De ahí que “la veracidad que legítimamente se exige a la información periodística es un deber de diligencia: contrastar, verificar, distinguir el hecho de la opinión, rectificar el error”, por lo que la verdad no se decreta, sino que se busca y se reconoce en el debate libre y plural”.

La intervención de las autoridades, “aparejada con sanciones”, es calificado por la CEM como “falsa” o “descontextualizada”, sobre todo en “el ejercicio periodístico de los medios de comunicación social, tiene como riesgo condicionar la libertad de expresión a criterios oficiales de veracidad, lo cual es incompatible con el sistema democrático tutelado por nuestra Constitución, por los tratados internacionales suscritos por México, así como por diversos precedentes judiciales nacionales y del Sistema Interamericano de Derechos Humanos”.

Los Prelados consideran que “la libertad de profesar y divulgar la religión o las creencias, individual o colectivamente, tanto en público como en privado, debe garantizarse como riqueza de pluralismo en la comunicación social”.

Consideran que “la autorregulación ética es un bien que florece en libertad”; pero si esta “sujeta de modo permanente a la validación oficial, deja de ser autorregulación”.

Por lo tanto “es esencial que los fieles laicos, los comunicadores católicos, las universidades e instituciones educativas los colegios de profesionistas”, participen de manera “corresponsabilidad con el bien común”; puesto “una democracia se fortalece cuando los ciudadanos participan, no cuando callan”.

Los dirigentes de la CEM confían “en que las autoridades integrarán con transparencia las aportaciones recibidas”.

En cuanto a los comunicadores, los obispos mexicanos consideran que “quien lo hace con miedo, o al servicio de intereses ajenos a la verdad, la debilita”, al mismo tiempo que, como el Papa León XIV lo ha expresado su “solidaridad con los periodistas encarcelados por haber intentado contar la verdad” y pide que custodiemos “el bien precioso de la libertad de expresión y de prensa”, reconociendo “lo que cuesta en México ejercer” el periodismo.

En cuanto a “la autoridad y los concesionarios, la Conferencia del Episcopado Mexicano expresa su disposición al diálogo franco y constructivo, y pone a disposición su red educativa y pastoral para colaborar en programas de educación y alfabetización mediática, en la formación de audiencias críticas y en la difusión de los mecanismos de defensa de sus derechos”.
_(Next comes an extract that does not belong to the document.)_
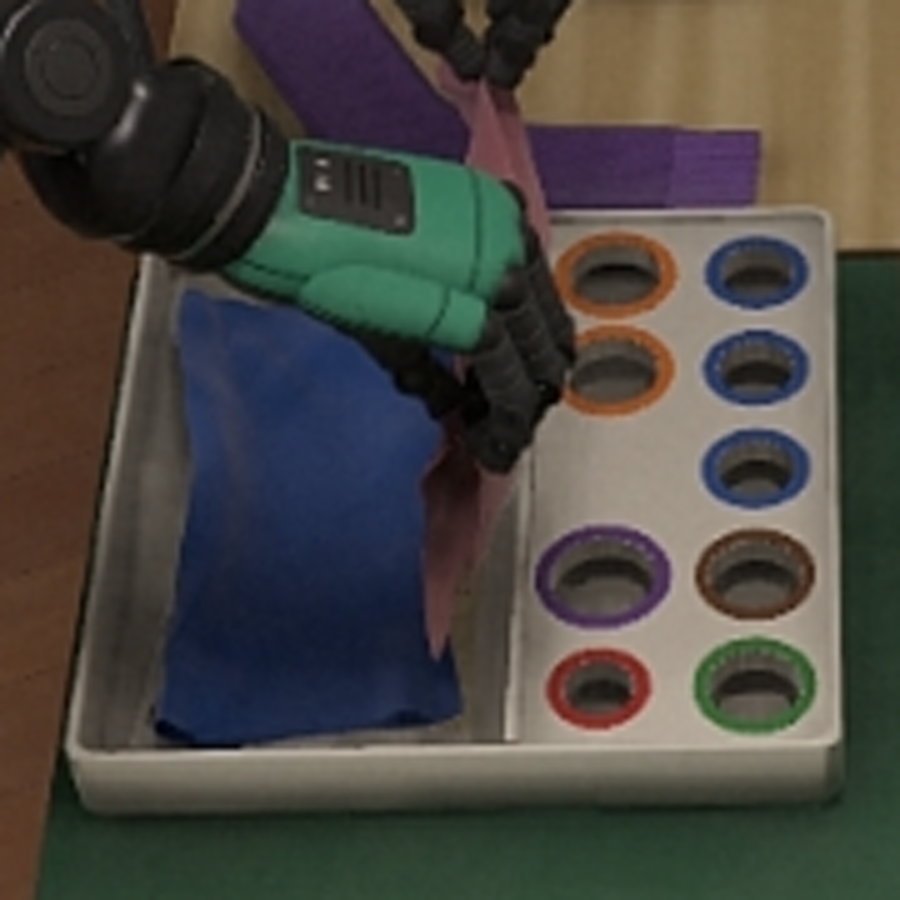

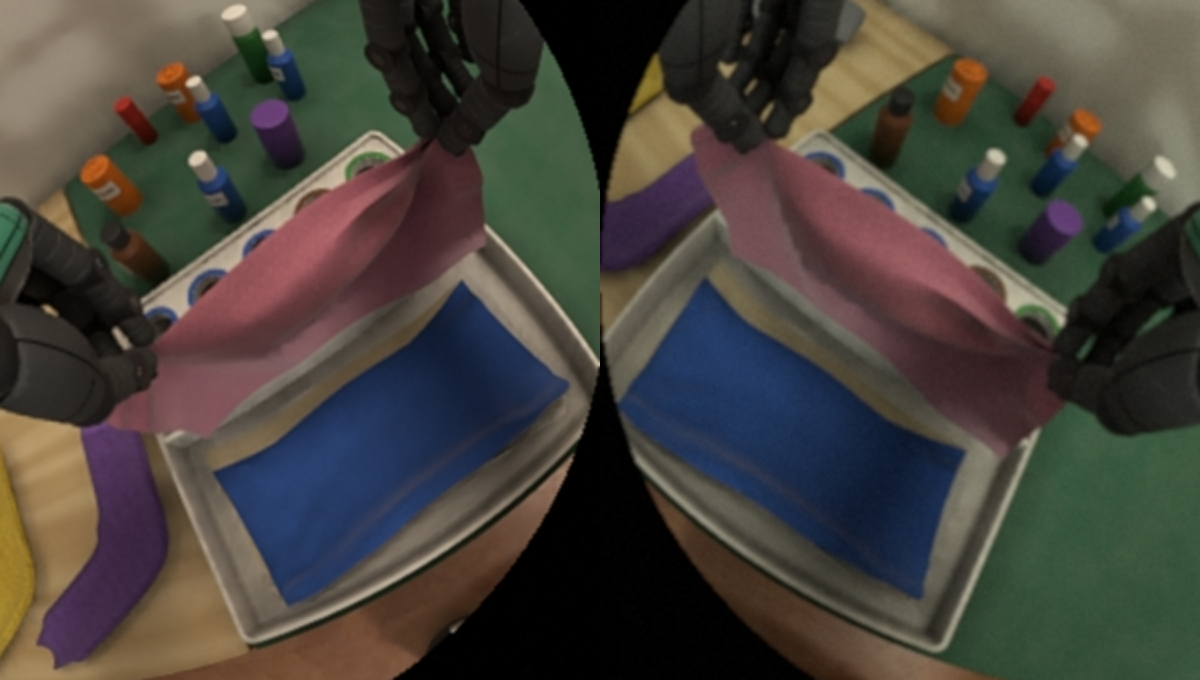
Puesto que “el derecho a la información veraz se garantiza tanto regulando la oferta como formando el discernimiento de quien la recibe” y a los laicos “deber de discernir lo que recibimos, de verificar antes de compartirlo y de no propagar aquello que hiere la fama del prójimo o siembra confusión”.

Y reafirman que “la verdad no se impone: se busca, se propone y se reconoce libremente” y el Estado no puede decidir que es verdad; el Estado debe limitarse “a garantizar las condiciones para que todos puedan buscarla y decirla, protege a la vez la libertad de expresión, la libertad religiosa y el derecho de las audiencias”.